The break bell rings and it’s time to enter into the second half of the day a groan of disapproval hums in response. A herd of young frivolous minds bustle past each other, through the narrow dimly lit corridors like cattle, driven to their destination with a stick, with which they measure aptitude.
there was always one window that opened in from the receptionist office, it would stick out like a sore thumb obstructing the path of the already narrow corridor. You had to watch where you were going, You couldn’ t walk aimlessly, or you would bump your head against it. but that’s exactly the way I would walk in school so the window was always like a reminder for me, it made me wake up, it was like a reality check it made me careful It let me see where I was going It was a wall of glass where the light would set on it impeccably, in accordance with the second half of the school day casting hollow reflections of the passer byers. When I would stare through it I felt like a porous version of myself, as if my body had small cavities through which my soul had poured out, Separate and desolate, leaving a hollow memory of who I was. The way I might appear in the mind of someone who knows how I look but does not know who I am.

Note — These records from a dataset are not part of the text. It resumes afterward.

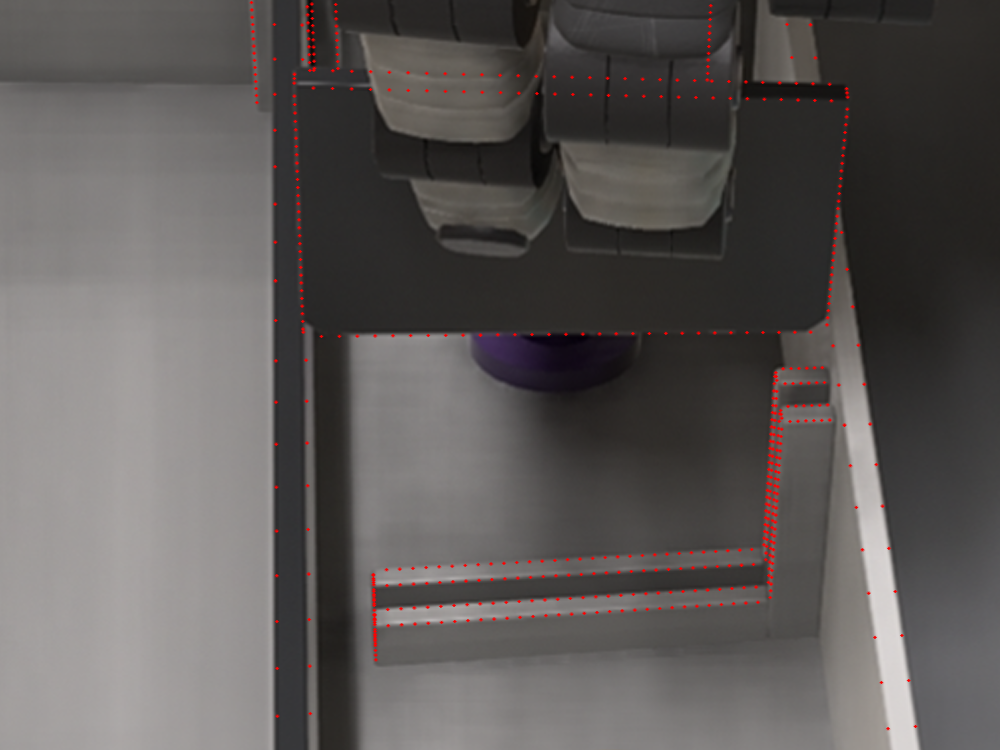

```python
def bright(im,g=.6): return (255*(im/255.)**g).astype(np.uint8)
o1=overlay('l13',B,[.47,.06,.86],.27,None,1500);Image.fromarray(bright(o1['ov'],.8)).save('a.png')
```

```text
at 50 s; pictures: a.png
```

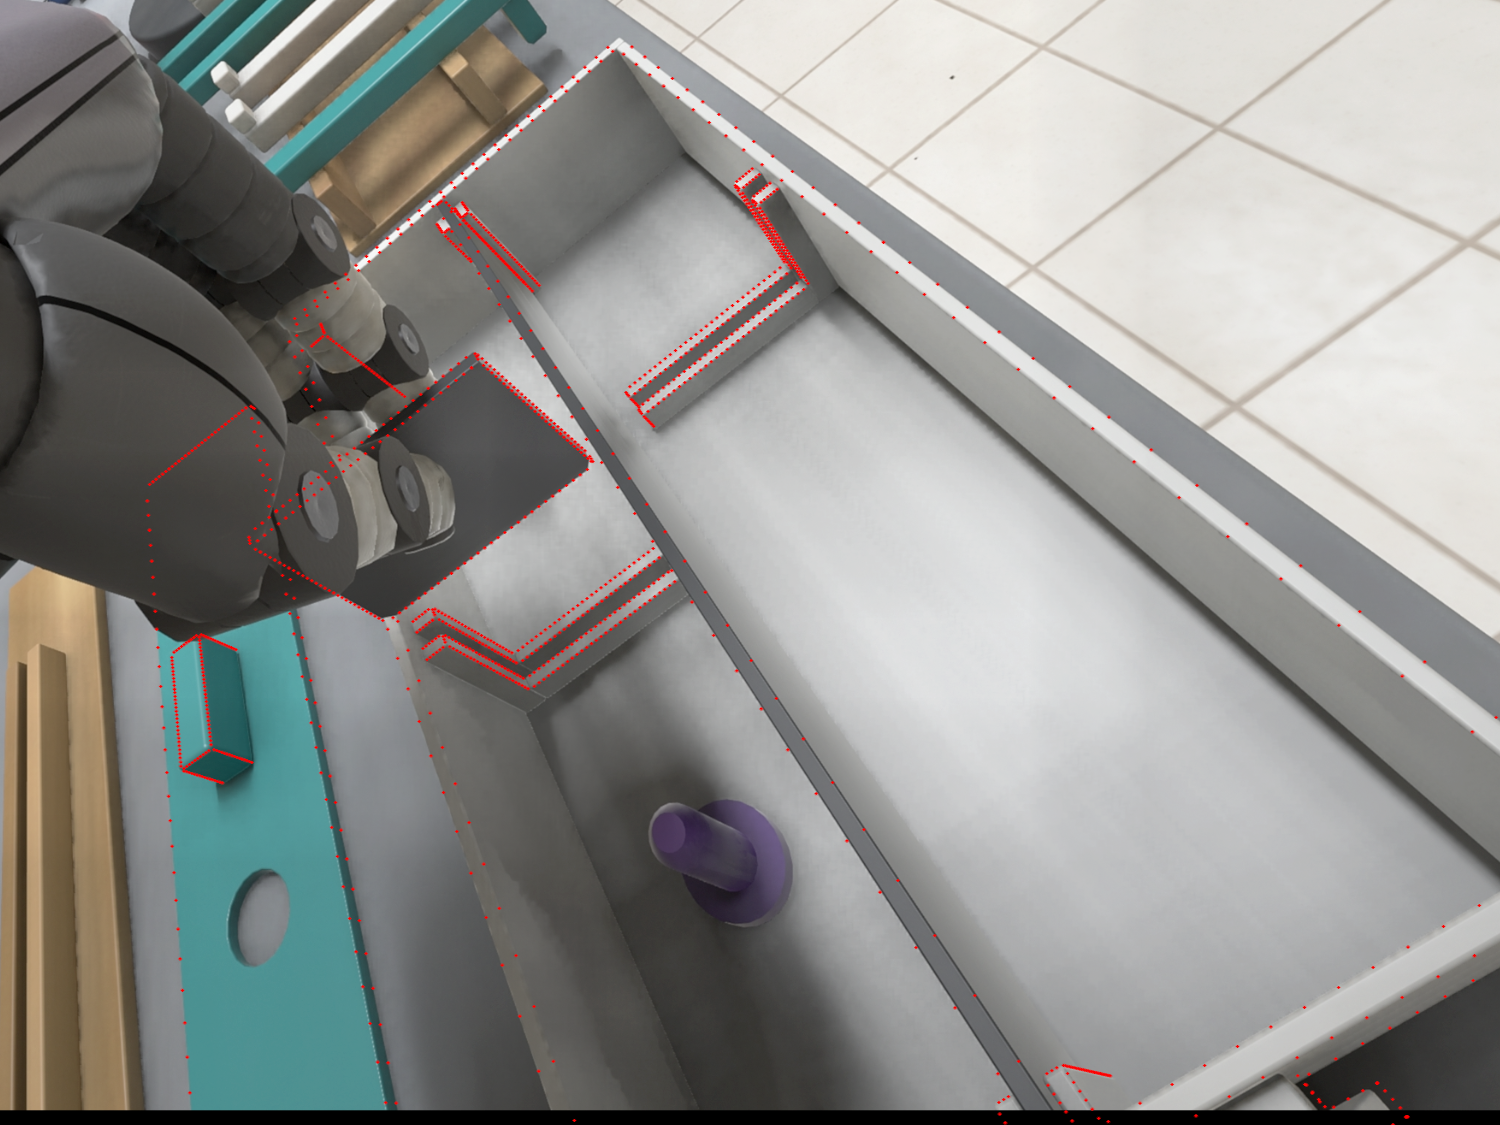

I felt like, I am the way the future wants me to be- like a hologram of myself being moulded out of light that does not run on the same frequency as me. Through the thin frame of grey that bordered the window, the color of neither black or white a transitional color, ‘in betweener.’ it composed my thoughts perfectly and as I could see the other children pass through me I realized, I can not let myself Become a day in the life of someone else.